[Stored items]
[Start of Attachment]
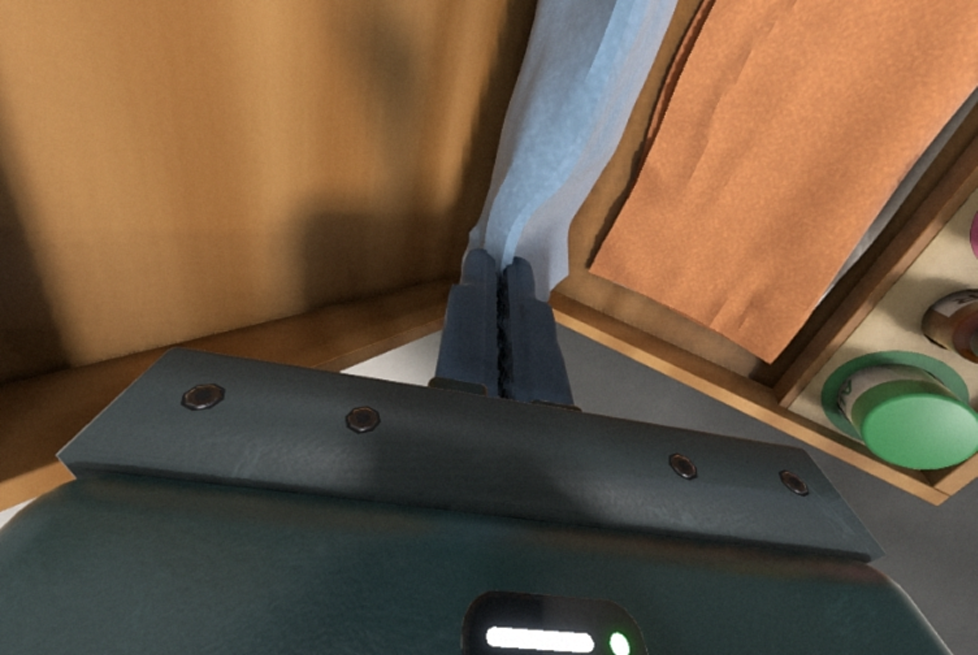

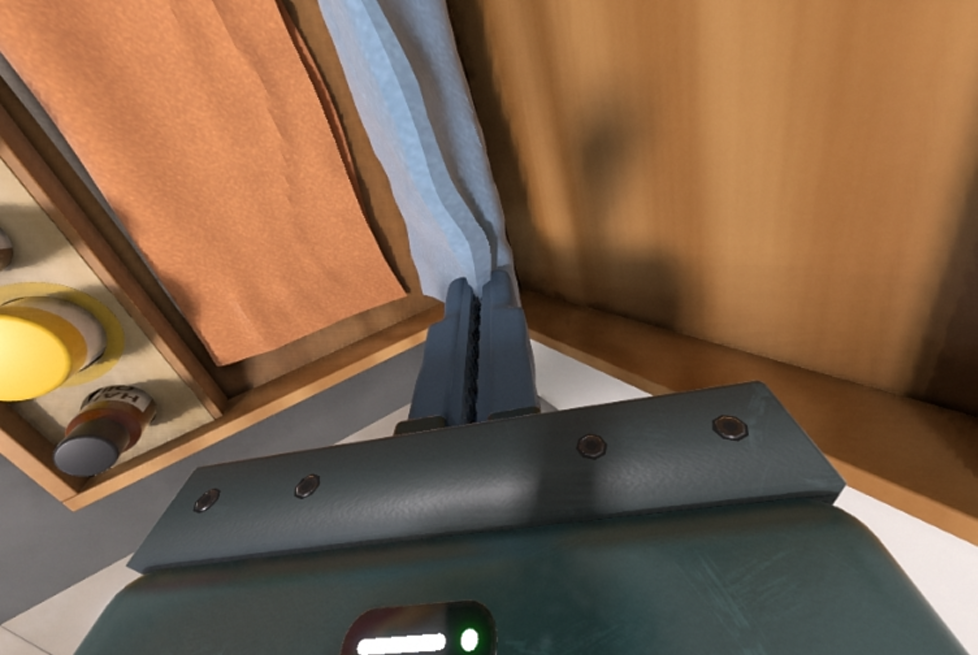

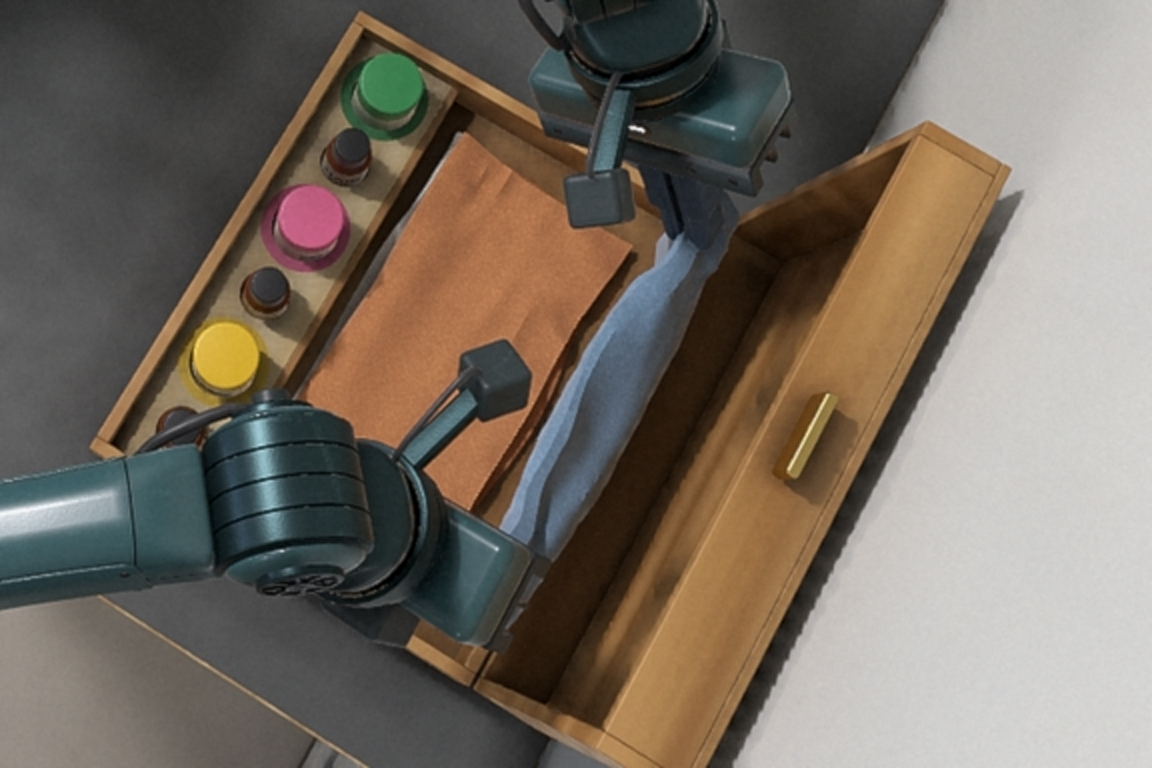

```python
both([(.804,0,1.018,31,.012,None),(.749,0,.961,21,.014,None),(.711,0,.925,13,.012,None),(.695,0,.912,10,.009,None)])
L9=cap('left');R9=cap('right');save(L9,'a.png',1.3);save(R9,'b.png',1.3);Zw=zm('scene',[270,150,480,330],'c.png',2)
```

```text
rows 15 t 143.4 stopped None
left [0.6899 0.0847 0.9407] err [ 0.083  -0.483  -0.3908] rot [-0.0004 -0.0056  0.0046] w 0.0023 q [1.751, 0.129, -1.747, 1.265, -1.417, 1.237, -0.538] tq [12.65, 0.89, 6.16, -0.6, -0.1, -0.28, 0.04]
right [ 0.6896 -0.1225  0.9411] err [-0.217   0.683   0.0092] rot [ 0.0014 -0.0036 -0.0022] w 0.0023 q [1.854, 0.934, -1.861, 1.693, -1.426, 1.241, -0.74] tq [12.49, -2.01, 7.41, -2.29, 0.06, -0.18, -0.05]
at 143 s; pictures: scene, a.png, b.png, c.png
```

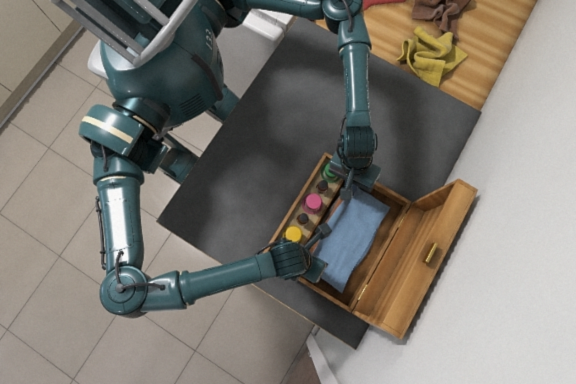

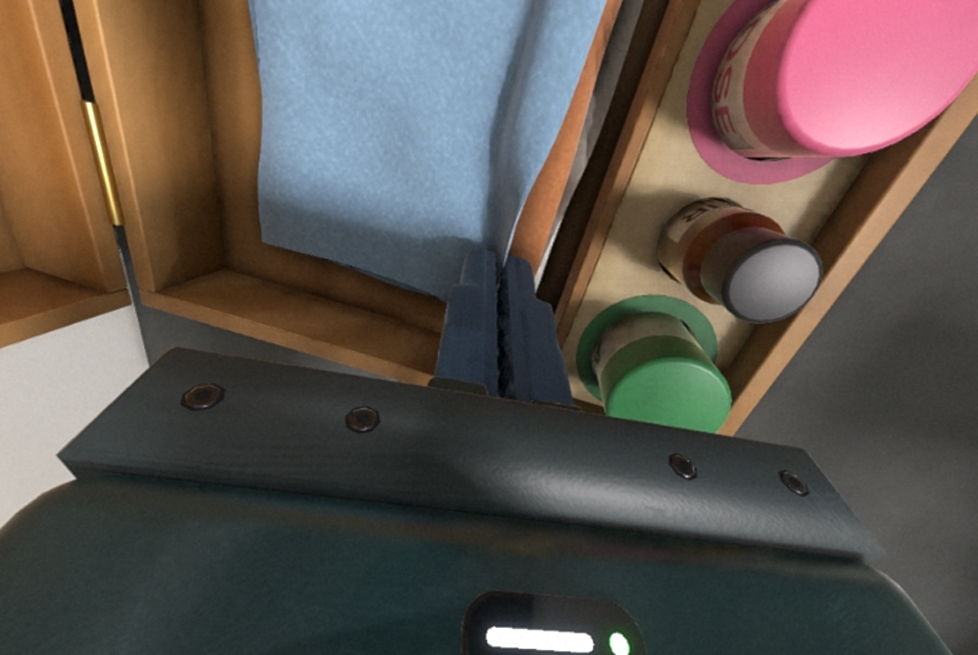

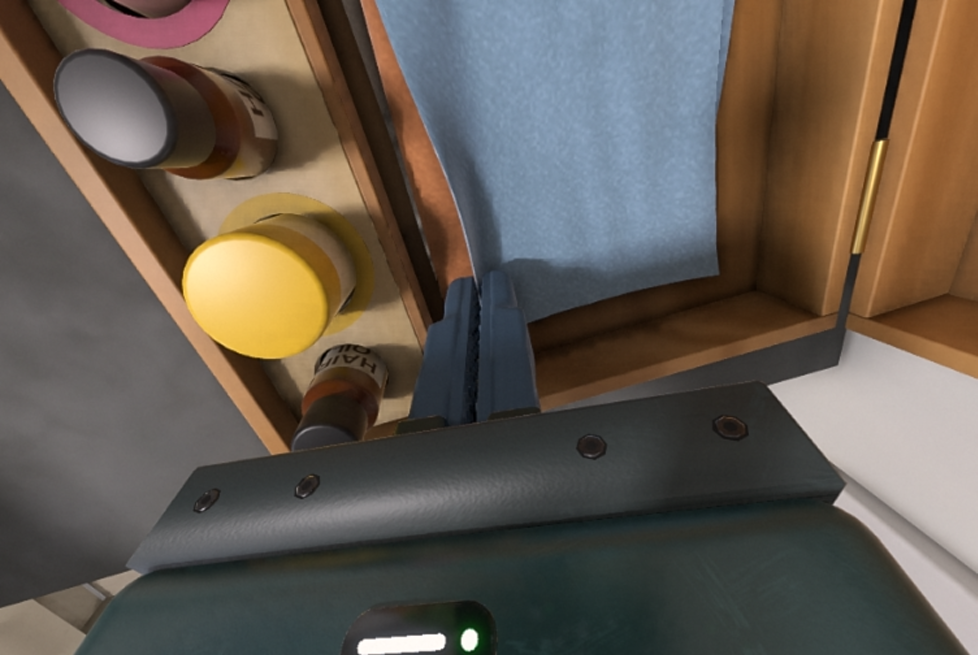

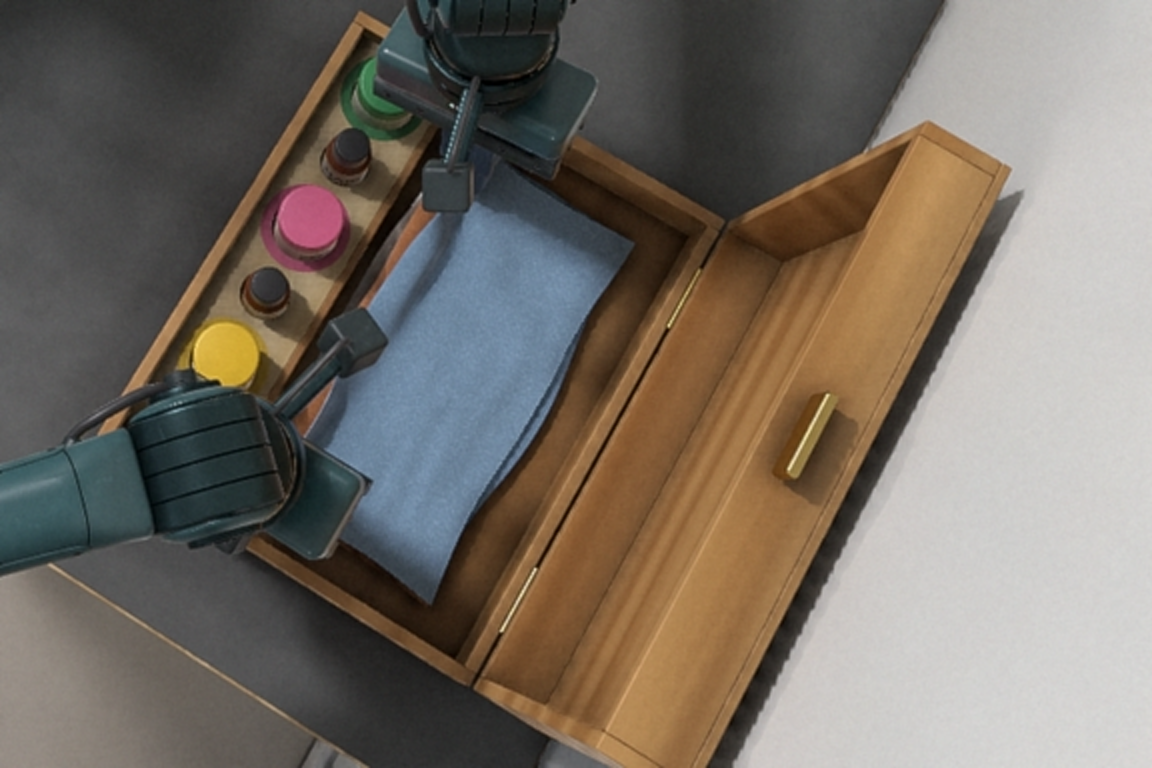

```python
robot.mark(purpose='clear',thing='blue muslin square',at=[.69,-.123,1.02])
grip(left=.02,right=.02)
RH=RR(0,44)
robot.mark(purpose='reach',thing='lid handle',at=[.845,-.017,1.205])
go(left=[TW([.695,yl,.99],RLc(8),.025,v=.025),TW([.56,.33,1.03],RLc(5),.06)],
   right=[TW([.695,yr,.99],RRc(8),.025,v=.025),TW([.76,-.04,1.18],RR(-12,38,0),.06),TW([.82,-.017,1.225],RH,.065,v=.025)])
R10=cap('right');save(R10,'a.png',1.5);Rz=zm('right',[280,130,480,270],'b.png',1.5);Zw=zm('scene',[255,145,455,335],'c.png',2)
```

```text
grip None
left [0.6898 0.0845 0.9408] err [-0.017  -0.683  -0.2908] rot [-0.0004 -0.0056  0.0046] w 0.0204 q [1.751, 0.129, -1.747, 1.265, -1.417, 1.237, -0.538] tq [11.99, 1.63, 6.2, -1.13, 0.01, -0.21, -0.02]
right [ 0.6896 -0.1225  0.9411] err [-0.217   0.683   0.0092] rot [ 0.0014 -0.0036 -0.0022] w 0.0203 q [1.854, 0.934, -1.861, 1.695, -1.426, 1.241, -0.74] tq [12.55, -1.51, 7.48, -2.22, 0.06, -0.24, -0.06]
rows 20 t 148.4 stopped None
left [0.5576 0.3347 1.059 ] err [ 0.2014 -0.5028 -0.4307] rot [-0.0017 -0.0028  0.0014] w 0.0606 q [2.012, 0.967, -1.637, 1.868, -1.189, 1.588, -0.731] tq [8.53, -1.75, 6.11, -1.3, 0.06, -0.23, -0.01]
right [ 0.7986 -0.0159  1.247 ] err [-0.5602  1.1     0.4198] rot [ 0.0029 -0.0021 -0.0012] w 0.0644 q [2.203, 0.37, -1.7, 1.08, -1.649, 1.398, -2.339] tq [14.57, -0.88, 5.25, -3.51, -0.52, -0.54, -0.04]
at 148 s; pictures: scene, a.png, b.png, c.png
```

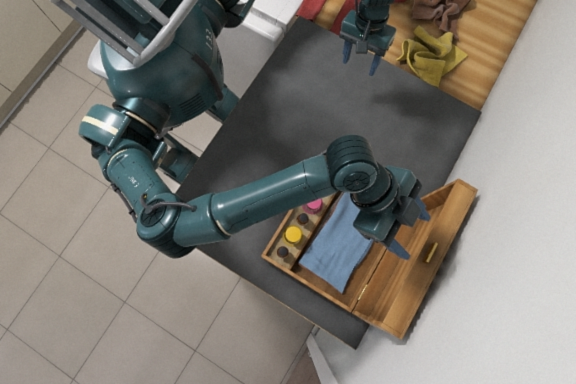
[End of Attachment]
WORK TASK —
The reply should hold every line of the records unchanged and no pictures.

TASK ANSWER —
```python
both([(.804,0,1.018,31,.012,None),(.749,0,.961,21,.014,None),(.711,0,.925,13,.012,None),(.695,0,.912,10,.009,None)])
L9=cap('left');R9=cap('right');save(L9,'a.png',1.3);save(R9,'b.png',1.3);Zw=zm('scene',[270,150,480,330],'c.png',2)
```

```text
rows 15 t 143.4 stopped None
left [0.6899 0.0847 0.9407] err [ 0.083  -0.483  -0.3908] rot [-0.0004 -0.0056  0.0046] w 0.0023 q [1.751, 0.129, -1.747, 1.265, -1.417, 1.237, -0.538] tq [12.65, 0.89, 6.16, -0.6, -0.1, -0.28, 0.04]
right [ 0.6896 -0.1225  0.9411] err [-0.217   0.683   0.0092] rot [ 0.0014 -0.0036 -0.0022] w 0.0023 q [1.854, 0.934, -1.861, 1.693, -1.426, 1.241, -0.74] tq [12.49, -2.01, 7.41, -2.29, 0.06, -0.18, -0.05]
at 143 s; pictures: scene, a.png, b.png, c.png
```





```python
robot.mark(purpose='clear',thing='blue muslin square',at=[.69,-.123,1.02])
grip(left=.02,right=.02)
RH=RR(0,44)
robot.mark(purpose='reach',thing='lid handle',at=[.845,-.017,1.205])
go(left=[TW([.695,yl,.99],RLc(8),.025,v=.025),TW([.56,.33,1.03],RLc(5),.06)],
   right=[TW([.695,yr,.99],RRc(8),.025,v=.025),TW([.76,-.04,1.18],RR(-12,38,0),.06),TW([.82,-.017,1.225],RH,.065,v=.025)])
R10=cap('right');save(R10,'a.png',1.5);Rz=zm('right',[280,130,480,270],'b.png',1.5);Zw=zm('scene',[255,145,455,335],'c.png',2)
```

```text
grip None
left [0.6898 0.0845 0.9408] err [-0.017  -0.683  -0.2908] rot [-0.0004 -0.0056  0.0046] w 0.0204 q [1.751, 0.129, -1.747, 1.265, -1.417, 1.237, -0.538] tq [11.99, 1.63, 6.2, -1.13, 0.01, -0.21, -0.02]
right [ 0.6896 -0.1225  0.9411] err [-0.217   0.683   0.0092] rot [ 0.0014 -0.0036 -0.0022] w 0.0203 q [1.854, 0.934, -1.861, 1.695, -1.426, 1.241, -0.74] tq [12.55, -1.51, 7.48, -2.22, 0.06, -0.24, -0.06]
rows 20 t 148.4 stopped None
left [0.5576 0.3347 1.059 ] err [ 0.2014 -0.5028 -0.4307] rot [-0.0017 -0.0028  0.0014] w 0.0606 q [2.012, 0.967, -1.637, 1.868, -1.189, 1.588, -0.731] tq [8.53, -1.75, 6.11, -1.3, 0.06, -0.23, -0.01]
right [ 0.7986 -0.0159  1.247 ] err [-0.5602  1.1     0.4198] rot [ 0.0029 -0.0021 -0.0012] w 0.0644 q [2.203, 0.37, -1.7, 1.08, -1.649, 1.398, -2.339] tq [14.57, -0.88, 5.25, -3.51, -0.52, -0.54, -0.04]
at 148 s; pictures: scene, a.png, b.png, c.png
```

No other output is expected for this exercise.